介護保険の財源の負担割合は、国が4分の1、都道府県と市町村がそれぞれ8分の1を負担していますが、都道府県や市町村にはこれ以上財政負担をおこなう裏付けがありません。私たちの運動の基本は、国庫負担金の割合負担を増やすことです。国民が人間らしい暮らしができるよう、国が、医療・福祉や介護に十分な予算を回し責任を果たすことを求める国民的な取り組みが必要ではないでしょうか。

■自治体や自治体職員に何が求められていますか

自治体では、「介護保険事業計画」を3年毎に作成し、3年間の事業計画を立てています。

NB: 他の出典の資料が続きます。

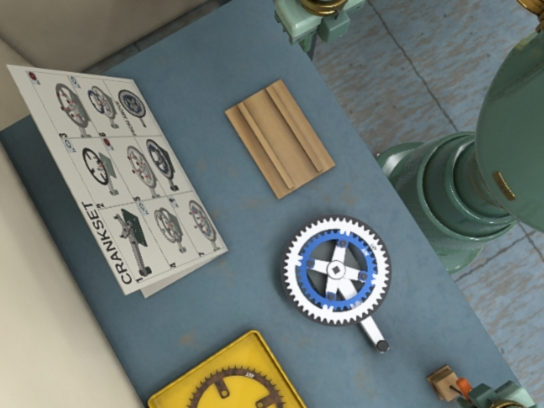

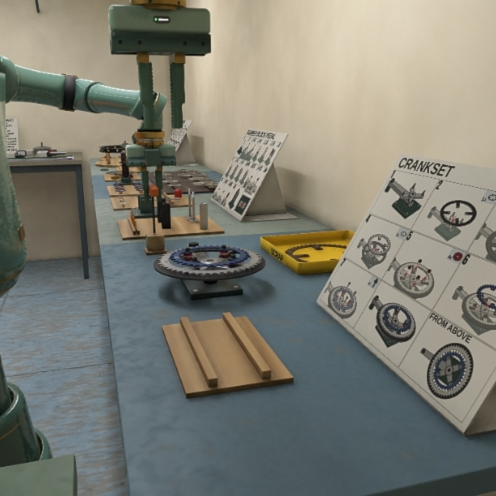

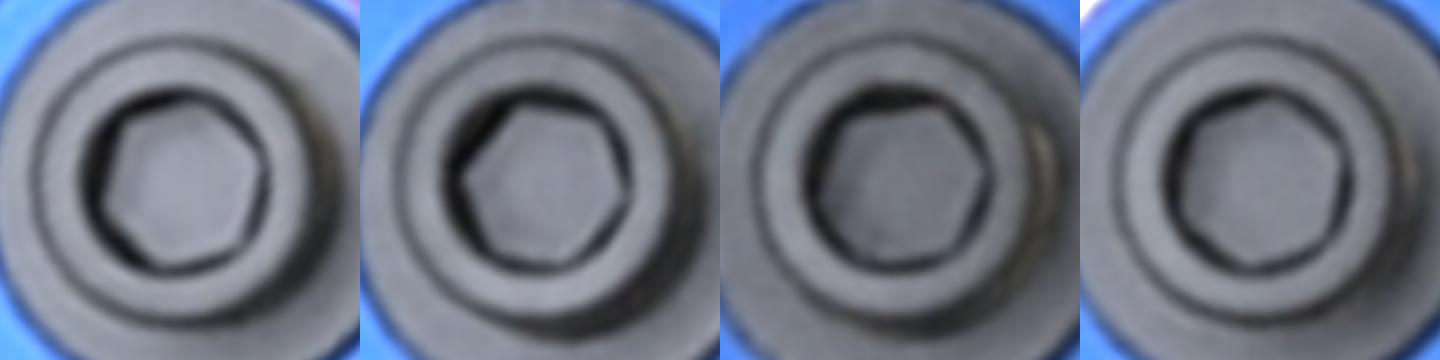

介護職員の確保問題になると、「それぞれの事業所で確保してください」となり、実効ある対策にはなっていません。現状では、自治体が描いている「介護保険事業計画」は、絵に描いた餅です。自治体には、介護現場の大きな課題である人材確保に、もっと積極的にかかわっていただきたいですね。

自治体や自治体職員と介護事業者、介護利用者との距離が遠くなっているのではないでしょうか。京都市では、かつて各行政区に保健所があった時には、保健所や地域医師会が音頭を取って『保健医療福祉の集い』や『認知症相談会』などが開催されました。それを通じて人間関係や問題意識の共有もできました。地域に保健所がなくなり、これらのつながりもなくなりました。コロナ禍では、せめて行政区ごとに保健所があればと何度も思いました。

自治体には、民間まかせではなく「より良い介護の提供のために何が必要か」を専門的に分析して改善していく部署が必要と思います。